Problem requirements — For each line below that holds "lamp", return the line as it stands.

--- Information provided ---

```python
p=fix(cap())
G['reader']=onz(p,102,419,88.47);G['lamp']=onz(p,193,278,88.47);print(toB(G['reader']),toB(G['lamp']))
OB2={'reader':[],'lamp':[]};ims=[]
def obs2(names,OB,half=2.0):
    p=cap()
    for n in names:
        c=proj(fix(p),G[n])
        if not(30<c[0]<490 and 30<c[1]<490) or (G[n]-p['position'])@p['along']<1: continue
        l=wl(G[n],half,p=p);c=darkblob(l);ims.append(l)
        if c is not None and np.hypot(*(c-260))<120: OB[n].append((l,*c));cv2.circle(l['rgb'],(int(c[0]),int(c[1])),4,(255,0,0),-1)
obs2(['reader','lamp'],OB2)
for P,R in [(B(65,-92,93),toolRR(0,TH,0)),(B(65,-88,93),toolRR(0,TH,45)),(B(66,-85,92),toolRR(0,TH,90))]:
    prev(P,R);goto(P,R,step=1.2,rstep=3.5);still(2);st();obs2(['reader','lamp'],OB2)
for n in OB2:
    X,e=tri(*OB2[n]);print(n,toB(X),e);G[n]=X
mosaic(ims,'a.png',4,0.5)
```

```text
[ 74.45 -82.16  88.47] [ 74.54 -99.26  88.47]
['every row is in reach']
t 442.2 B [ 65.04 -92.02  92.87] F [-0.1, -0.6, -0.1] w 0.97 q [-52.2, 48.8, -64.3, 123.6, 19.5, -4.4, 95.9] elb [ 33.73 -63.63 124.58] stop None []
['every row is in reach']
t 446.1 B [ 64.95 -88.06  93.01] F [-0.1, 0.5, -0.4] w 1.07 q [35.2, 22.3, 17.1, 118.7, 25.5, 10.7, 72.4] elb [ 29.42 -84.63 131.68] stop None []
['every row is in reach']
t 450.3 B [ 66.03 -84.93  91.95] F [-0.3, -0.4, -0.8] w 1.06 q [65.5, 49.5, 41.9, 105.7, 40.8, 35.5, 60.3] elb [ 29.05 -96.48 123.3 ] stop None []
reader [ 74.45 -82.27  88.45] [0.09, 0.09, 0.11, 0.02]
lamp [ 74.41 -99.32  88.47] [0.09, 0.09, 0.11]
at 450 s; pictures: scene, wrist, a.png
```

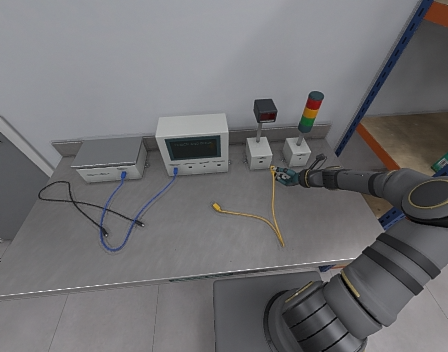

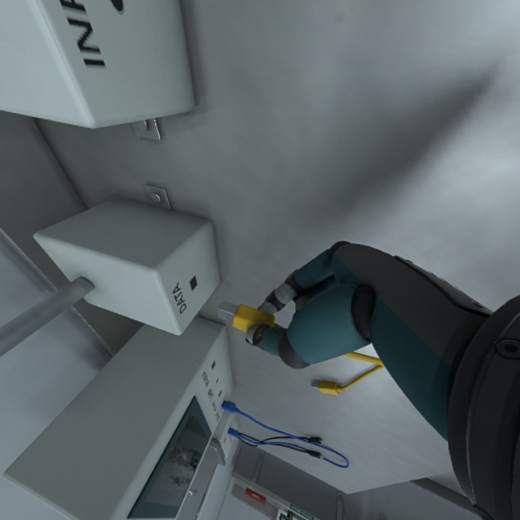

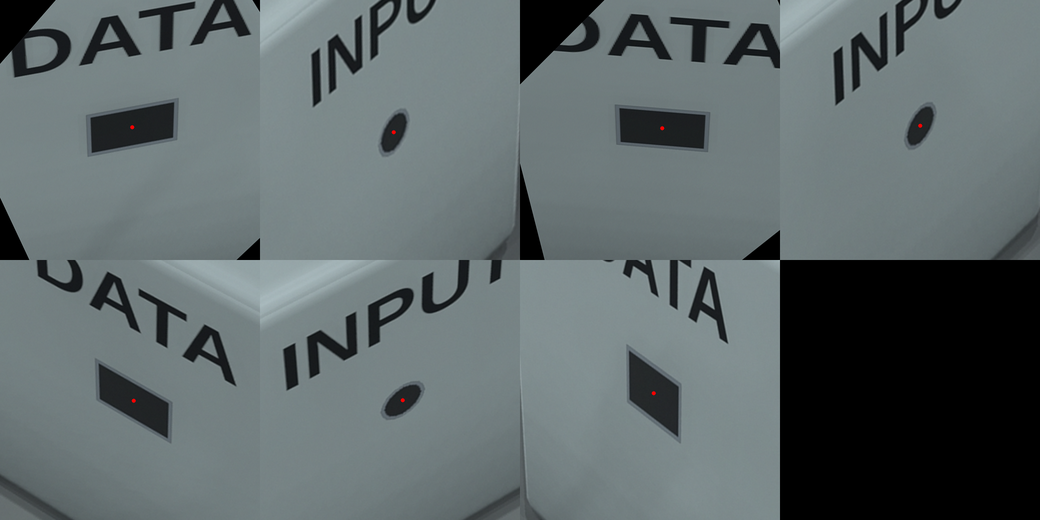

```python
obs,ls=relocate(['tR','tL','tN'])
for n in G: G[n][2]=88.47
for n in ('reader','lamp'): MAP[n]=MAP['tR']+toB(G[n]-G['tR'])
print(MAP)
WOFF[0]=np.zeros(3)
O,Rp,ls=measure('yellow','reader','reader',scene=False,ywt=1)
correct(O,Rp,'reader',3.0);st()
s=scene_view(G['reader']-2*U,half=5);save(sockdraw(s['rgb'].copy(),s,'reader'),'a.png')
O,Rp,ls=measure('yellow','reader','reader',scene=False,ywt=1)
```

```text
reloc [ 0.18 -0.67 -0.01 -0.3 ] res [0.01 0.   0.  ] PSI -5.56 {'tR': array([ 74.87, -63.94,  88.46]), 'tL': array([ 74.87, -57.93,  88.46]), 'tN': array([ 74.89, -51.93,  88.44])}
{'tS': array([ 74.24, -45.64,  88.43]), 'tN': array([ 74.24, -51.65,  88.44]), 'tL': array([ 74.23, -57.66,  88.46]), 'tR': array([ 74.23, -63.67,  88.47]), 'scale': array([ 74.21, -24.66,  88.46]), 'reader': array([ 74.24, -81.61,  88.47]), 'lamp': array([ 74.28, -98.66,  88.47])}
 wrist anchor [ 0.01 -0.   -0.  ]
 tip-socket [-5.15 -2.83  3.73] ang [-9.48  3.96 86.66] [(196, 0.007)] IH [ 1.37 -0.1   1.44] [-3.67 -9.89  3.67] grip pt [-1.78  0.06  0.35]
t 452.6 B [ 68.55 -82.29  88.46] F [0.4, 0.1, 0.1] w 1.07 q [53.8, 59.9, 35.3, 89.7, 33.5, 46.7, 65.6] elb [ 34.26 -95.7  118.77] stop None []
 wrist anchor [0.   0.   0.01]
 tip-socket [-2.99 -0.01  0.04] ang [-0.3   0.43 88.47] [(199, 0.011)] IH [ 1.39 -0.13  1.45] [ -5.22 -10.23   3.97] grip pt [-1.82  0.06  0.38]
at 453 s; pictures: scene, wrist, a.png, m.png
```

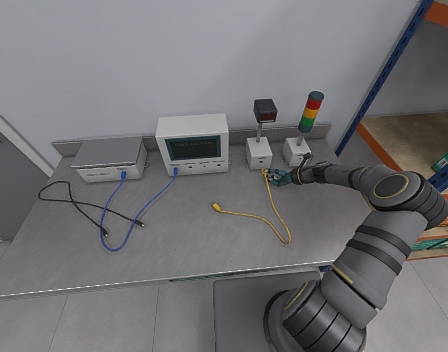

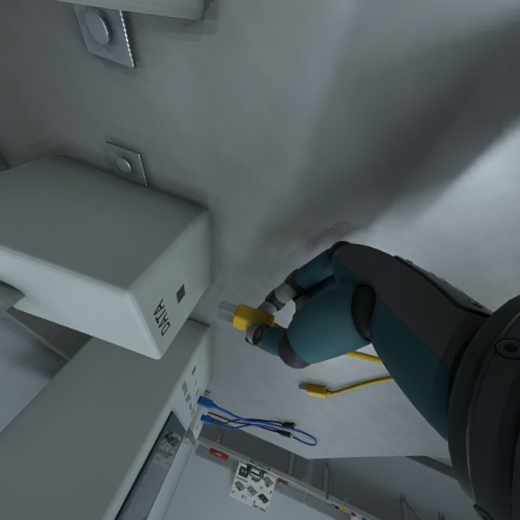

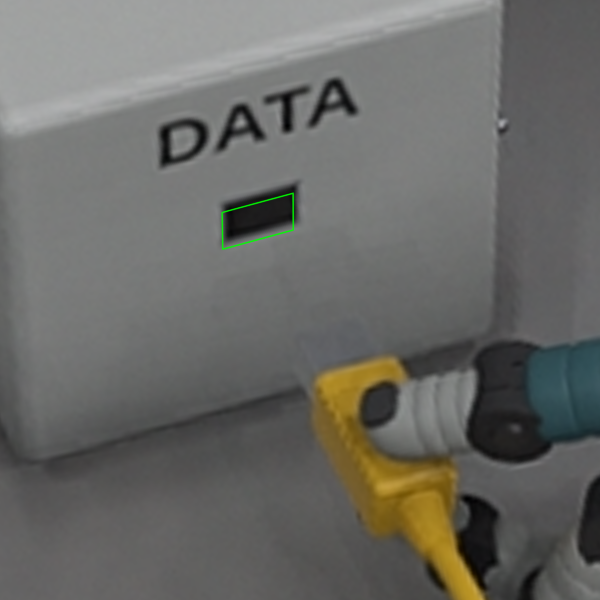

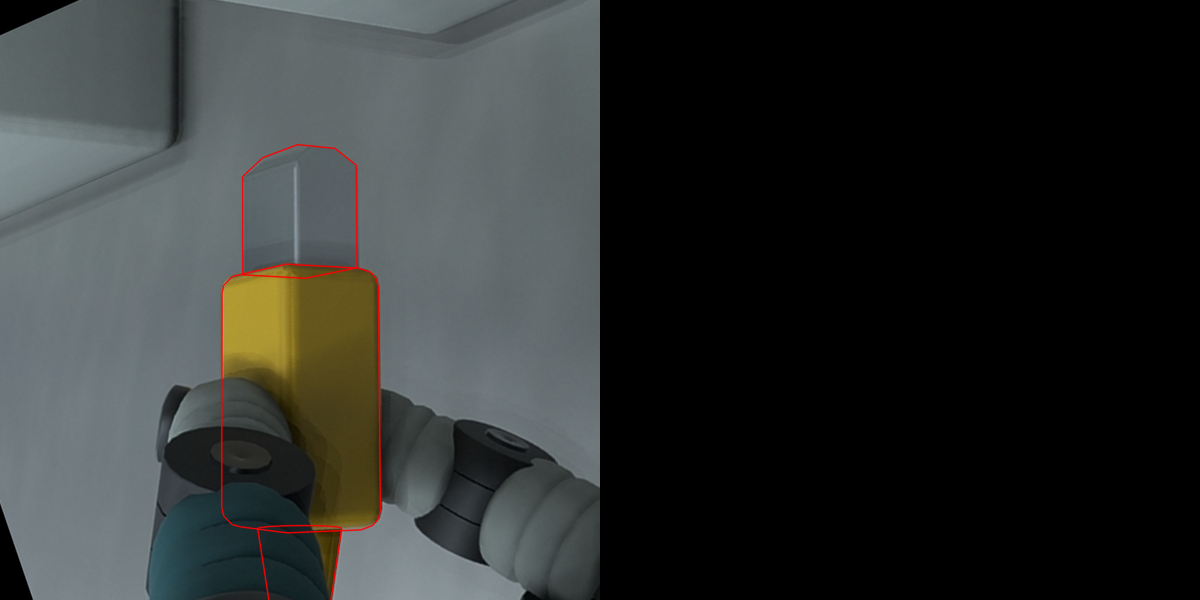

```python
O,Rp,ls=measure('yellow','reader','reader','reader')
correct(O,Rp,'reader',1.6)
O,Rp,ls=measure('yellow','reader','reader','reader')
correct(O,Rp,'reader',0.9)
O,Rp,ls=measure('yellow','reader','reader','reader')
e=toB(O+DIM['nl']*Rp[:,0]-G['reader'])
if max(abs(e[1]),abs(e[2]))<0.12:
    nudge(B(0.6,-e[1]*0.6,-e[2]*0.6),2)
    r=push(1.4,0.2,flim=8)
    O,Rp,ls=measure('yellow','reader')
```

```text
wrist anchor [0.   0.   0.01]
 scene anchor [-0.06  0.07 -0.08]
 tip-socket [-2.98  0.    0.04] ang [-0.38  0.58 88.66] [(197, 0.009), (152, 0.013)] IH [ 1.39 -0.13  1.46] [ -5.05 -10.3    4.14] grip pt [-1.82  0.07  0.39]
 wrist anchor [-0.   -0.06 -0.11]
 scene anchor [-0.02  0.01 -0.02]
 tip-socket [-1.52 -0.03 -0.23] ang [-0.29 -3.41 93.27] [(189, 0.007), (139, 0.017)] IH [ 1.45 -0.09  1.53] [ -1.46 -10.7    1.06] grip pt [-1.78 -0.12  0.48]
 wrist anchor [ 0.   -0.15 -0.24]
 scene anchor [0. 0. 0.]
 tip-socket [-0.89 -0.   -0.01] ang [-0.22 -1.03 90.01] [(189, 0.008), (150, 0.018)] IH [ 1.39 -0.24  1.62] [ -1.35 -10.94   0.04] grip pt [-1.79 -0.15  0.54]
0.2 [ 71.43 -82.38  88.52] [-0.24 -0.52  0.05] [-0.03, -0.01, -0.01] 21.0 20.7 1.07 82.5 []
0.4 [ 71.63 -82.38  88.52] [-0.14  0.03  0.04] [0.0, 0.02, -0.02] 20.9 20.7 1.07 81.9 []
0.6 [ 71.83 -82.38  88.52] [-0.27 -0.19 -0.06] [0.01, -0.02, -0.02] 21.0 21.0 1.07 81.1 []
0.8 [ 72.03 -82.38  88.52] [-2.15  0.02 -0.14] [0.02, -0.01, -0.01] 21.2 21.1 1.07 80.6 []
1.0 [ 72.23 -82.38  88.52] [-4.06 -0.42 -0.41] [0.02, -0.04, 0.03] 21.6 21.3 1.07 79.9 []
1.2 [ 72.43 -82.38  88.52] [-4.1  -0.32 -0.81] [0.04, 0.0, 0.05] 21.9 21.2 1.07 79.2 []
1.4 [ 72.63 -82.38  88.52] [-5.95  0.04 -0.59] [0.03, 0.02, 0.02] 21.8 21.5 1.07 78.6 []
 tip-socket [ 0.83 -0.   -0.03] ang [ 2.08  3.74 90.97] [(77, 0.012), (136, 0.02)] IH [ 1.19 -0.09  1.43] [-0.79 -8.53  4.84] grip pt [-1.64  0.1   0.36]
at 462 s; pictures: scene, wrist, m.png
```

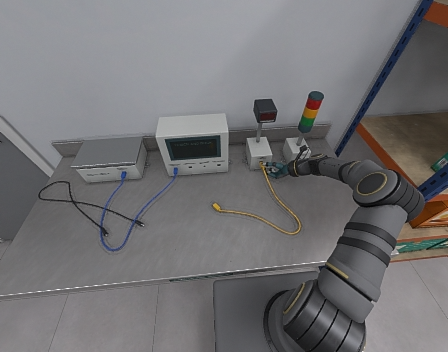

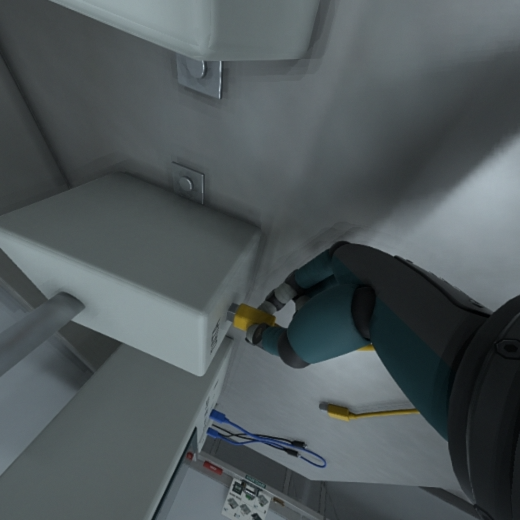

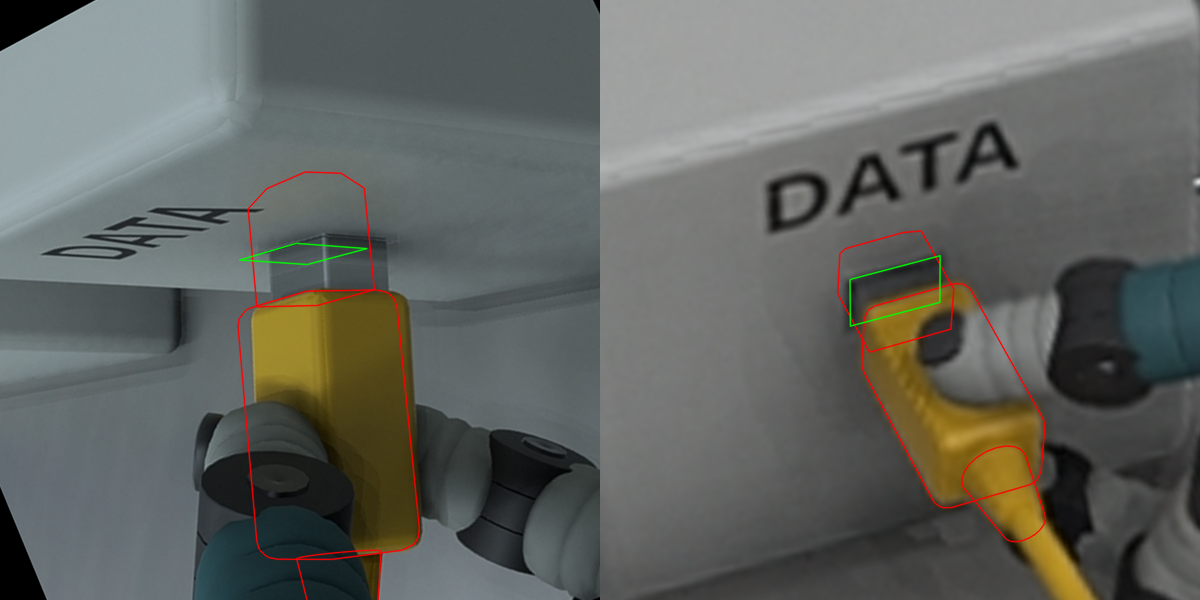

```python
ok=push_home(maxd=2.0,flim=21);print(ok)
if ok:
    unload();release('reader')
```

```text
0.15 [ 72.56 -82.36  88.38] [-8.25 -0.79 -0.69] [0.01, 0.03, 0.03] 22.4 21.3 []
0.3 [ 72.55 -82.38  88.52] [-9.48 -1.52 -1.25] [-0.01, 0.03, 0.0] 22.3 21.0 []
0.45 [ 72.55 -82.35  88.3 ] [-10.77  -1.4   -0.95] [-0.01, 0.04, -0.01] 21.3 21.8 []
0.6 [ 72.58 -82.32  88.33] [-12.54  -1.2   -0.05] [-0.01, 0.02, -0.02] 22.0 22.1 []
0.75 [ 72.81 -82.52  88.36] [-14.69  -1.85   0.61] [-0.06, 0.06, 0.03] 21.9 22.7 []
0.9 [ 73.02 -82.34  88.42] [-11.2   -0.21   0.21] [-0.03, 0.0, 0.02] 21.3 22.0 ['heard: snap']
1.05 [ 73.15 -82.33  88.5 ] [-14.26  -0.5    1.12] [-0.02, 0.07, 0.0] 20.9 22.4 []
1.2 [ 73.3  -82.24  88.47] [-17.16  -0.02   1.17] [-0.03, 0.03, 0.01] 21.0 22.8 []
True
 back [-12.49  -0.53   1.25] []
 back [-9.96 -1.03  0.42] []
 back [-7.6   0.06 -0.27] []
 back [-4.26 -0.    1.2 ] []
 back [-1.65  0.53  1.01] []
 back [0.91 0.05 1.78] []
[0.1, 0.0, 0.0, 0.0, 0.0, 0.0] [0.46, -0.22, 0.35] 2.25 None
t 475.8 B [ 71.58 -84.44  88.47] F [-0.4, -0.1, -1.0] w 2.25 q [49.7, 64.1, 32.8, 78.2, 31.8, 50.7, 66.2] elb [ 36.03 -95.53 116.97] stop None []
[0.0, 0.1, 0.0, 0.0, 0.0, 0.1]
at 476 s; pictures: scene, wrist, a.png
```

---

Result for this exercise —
G['reader']=onz(p,102,419,88.47);G['lamp']=onz(p,193,278,88.47);print(toB(G['reader']),toB(G['lamp']))
OB2={'reader':[],'lamp':[]};ims=[]
obs2(['reader','lamp'],OB2)
    prev(P,R);goto(P,R,step=1.2,rstep=3.5);still(2);st();obs2(['reader','lamp'],OB2)
lamp [ 74.41 -99.32  88.47] [0.09, 0.09, 0.11]
for n in ('reader','lamp'): MAP[n]=MAP['tR']+toB(G[n]-G['tR'])
{'tS': array([ 74.24, -45.64,  88.43]), 'tN': array([ 74.24, -51.65,  88.44]), 'tL': array([ 74.23, -57.66,  88.46]), 'tR': array([ 74.23, -63.67,  88.47]), 'scale': array([ 74.21, -24.66,  88.46]), 'reader': array([ 74.24, -81.61,  88.47]), 'lamp': array([ 74.28, -98.66,  88.47])}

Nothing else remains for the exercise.